Tsahi: Hi and welcome to WebRTC Fiddle of the Month. This time, we’re going to look at multiple video tracks in a single peer connection.

Now that everyone is moving or should be moving towards unified plan, we might have a scenario where what we want to do is to use a single connection to bundle or to pack or send multiple video streams: that might be my webcam and screen sharing content. It might be two separate screens that I want to share at the same time or it might be multiple cameras. And we’ve seen these kinds of use cases cropping up lately. So to you Philipp, how exactly do we get that done in WebRTC?

Philipp: OK, let’s take a look at the code.

So we have our usual jsFiddle way to get connected. We create some, we wire up on the ICE candidate handler (which is slightly wrong) and we have a mapping id2content, which we’re going to use later on.

The second on the receiving peer connection we have an ontrack handler. And we look at the track and the stream we get from it and we look at track ID in the track as well as the stream ID on the stream and our id2content mapping because we want to know what kind of metadata is associated with that stream.

Tsahi: So let’s talk about that a bit. OK, we’ve created our peer connection. I’m going to send you now two video streams, let’s say two cameras. Camera A and camera B. And the question is, how exactly do you know which video that you receive come from which camera that I’m sending?

Philipp: Exactly. And the SDP doesn’t tell you that. So we need our metadata signaling for that.

Tsahi: OK, so I’m going to do it out of band of WebRTC, so to speak.

Philipp: Yes, you can do it in the same messages. So if you send your offer, you can add a metadata object to it.

Then we have our negotiation function, which does setLocalDescription which is the implicit creation of an offer and setLocalDescription and we’re extracting the msid lines from the SDP because mid is how the stream IDs ae signaled and the track IDs.

Then we do a setRemoteDescription, again, implicit to create the answer and call setRemoteDescription again. And we have two buttons here. One is to start and call getUserMedia from the camera, which gets us a local stream, with a certain stream ID and a certain certain track ID. And we fill our id2content mapping and say this is our webcam. We can put any object in there.

Tsahi: So this happens on the local peer connection that is sending my camera information. And I simply know that this is the webcam, so I placed somewhere the identifier for that. OK, and in real life, I would take that data and then send it over the network. We don’t need to do it now because it’s a fiddle that runs on the same page.

Philipp: Yes, And then we add the tracks to the peer connection.

And we have a similar thing for screen sharing, which calls getDisplayMedia. We add the content mapping, addthe tracks to the peer connection and negotiate again.

OK, so let’s click the start button.

OK, so we got a local stream with a certain ID. And the offer, we get the same stream ID here in the msid line. And we also get a track ID. But the track ID is basically useless because it’s not guaranteed to be associated with a local track.

Tsahi: OK, so what we did was found out the msid for the stream that we’re sending out.

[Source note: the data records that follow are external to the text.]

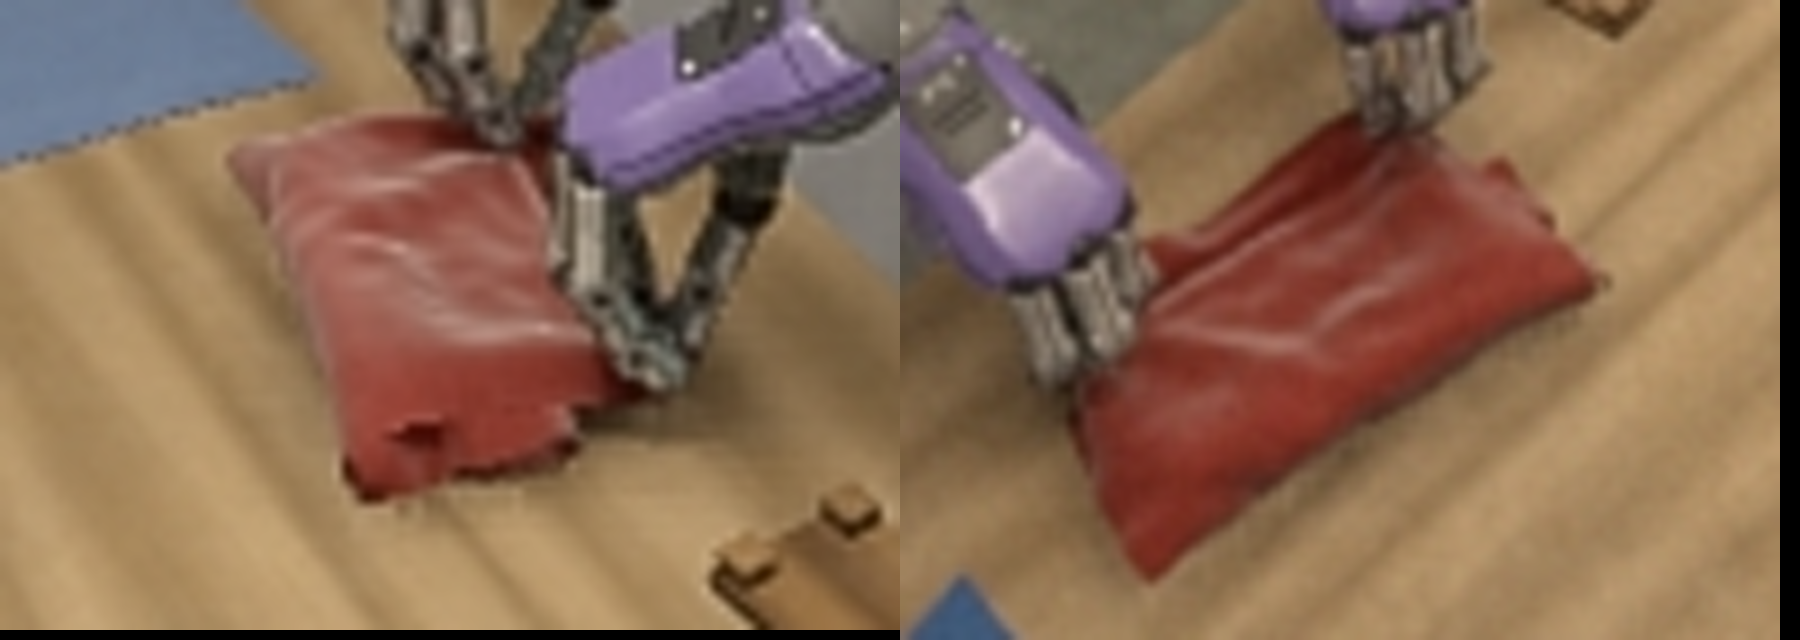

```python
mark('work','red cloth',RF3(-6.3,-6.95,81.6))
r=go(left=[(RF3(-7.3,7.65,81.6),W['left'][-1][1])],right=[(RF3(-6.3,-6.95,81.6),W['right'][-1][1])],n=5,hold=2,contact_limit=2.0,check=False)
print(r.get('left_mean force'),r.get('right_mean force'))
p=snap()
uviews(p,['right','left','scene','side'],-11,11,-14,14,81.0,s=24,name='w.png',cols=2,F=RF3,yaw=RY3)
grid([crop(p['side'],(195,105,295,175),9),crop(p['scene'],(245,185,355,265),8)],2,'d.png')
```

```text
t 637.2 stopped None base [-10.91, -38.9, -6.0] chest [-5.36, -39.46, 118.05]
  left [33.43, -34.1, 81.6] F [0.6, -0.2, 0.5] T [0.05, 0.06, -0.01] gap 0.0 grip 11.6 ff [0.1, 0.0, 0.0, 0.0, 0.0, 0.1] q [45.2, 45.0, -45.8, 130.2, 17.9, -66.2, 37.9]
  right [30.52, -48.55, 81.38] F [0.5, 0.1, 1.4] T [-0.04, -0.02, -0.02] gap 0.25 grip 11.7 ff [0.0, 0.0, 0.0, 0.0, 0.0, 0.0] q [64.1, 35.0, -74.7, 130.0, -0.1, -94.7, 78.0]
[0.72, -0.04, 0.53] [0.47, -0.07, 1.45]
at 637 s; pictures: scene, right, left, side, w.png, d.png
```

And then you took that and gave that the name “webcam”. In the id2content array that we’ve got.

Philipp: And now on the other end we got to the track with an ID, which is actually the same that we see in the SDP, but that’s not guaranteed to be the same. So we can’t rely on that. We also get the stream, which again has the msid we see up here in the SDP, and that is guaranteed to be the same.

So we can use that.

And then we have our content mapping, which says this is our webcam content and this is on the remote end now. And we can do the same if we have an actual signaling somewhere in between. So that works nicely.

Let’s close the console and add screen sharing. Fun, let’s through tab sharing. So we got the local stream, which has the ID here and we see this is our old stream ID from the camera and this is our new stream ID from the screen sharing.

On the other end, we get the ontrack event with the track ID, which again, is not reliable and the stream ID. We use the stream ID to look up the content type and it’s “screen”.

Tsahi: OK, so what we’ve had here is a peer connection with two separate tracks, we’ve checked what the track ID is or the stream ID. the msid for that. We then should pass that information along with the context, what type of video we’re trying to send over to the other end. And there we can use that when we want to look up and understand or distinguish between these two channels, these two tracks, and decide which one is which.

OK, thank you for this and see you next time.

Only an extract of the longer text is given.